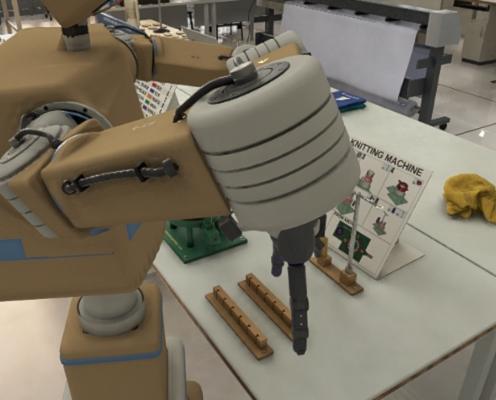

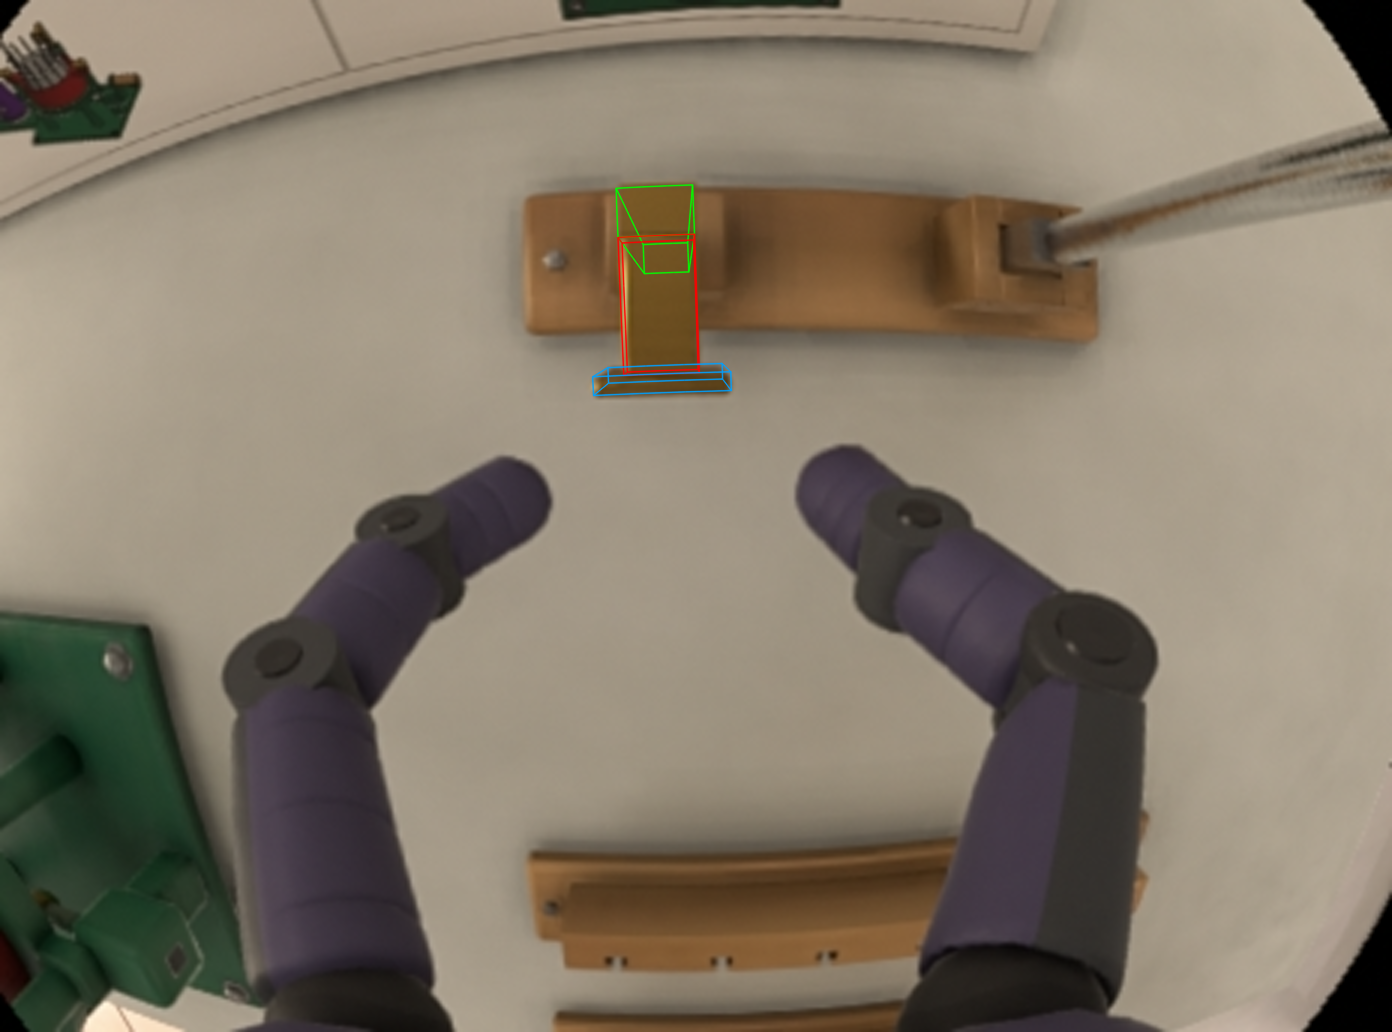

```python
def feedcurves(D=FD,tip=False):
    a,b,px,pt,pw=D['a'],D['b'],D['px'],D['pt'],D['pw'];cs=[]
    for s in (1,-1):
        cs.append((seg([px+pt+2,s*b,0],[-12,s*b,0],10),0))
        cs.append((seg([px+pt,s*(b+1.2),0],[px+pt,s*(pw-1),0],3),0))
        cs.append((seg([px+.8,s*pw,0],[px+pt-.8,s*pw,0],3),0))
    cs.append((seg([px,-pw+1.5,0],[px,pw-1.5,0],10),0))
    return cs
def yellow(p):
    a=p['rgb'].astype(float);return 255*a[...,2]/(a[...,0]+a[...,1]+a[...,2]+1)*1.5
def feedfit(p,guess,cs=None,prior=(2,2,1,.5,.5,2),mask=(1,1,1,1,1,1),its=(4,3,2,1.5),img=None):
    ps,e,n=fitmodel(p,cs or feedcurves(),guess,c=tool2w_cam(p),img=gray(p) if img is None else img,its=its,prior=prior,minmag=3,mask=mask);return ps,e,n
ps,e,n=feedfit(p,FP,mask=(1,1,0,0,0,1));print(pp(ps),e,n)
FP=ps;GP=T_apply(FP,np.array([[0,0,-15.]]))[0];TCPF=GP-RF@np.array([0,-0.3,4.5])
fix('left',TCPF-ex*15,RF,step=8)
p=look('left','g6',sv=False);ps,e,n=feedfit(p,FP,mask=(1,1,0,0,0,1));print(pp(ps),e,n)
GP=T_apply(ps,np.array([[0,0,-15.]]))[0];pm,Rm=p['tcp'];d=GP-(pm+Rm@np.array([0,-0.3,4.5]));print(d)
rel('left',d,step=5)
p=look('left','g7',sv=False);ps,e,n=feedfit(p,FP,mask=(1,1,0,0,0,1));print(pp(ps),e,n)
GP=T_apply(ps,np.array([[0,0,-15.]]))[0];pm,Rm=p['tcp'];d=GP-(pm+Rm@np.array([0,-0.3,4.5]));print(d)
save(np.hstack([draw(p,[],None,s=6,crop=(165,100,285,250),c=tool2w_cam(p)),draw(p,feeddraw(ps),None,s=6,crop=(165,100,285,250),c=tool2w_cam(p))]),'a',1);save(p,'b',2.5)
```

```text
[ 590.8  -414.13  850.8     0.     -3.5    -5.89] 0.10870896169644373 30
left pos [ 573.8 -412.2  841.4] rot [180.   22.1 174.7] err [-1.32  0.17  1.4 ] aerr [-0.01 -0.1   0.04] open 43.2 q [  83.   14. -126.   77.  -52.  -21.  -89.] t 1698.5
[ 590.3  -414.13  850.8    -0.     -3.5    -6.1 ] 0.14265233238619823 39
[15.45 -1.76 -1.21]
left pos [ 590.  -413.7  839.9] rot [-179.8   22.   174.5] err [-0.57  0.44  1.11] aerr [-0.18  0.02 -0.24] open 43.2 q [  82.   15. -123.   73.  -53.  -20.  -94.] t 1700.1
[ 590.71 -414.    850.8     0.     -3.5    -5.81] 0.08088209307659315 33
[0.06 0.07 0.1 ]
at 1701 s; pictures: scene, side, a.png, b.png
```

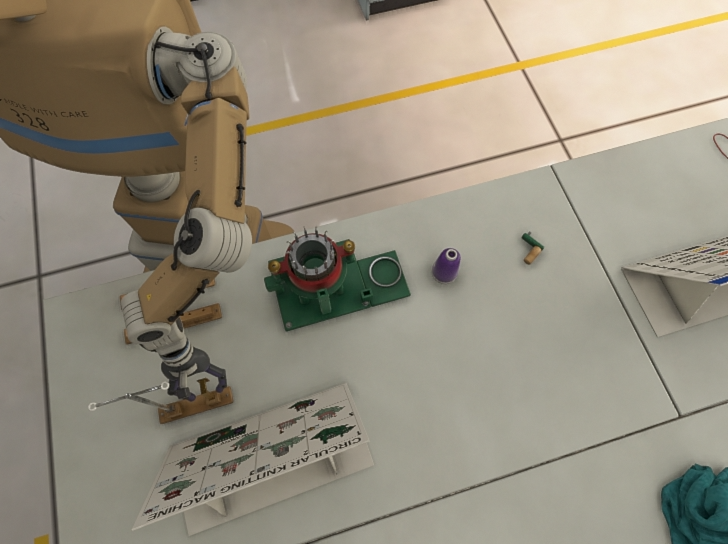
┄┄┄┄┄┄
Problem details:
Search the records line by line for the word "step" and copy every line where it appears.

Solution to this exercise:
fix('left',TCPF-ex*15,RF,step=8)
rel('left',d,step=5)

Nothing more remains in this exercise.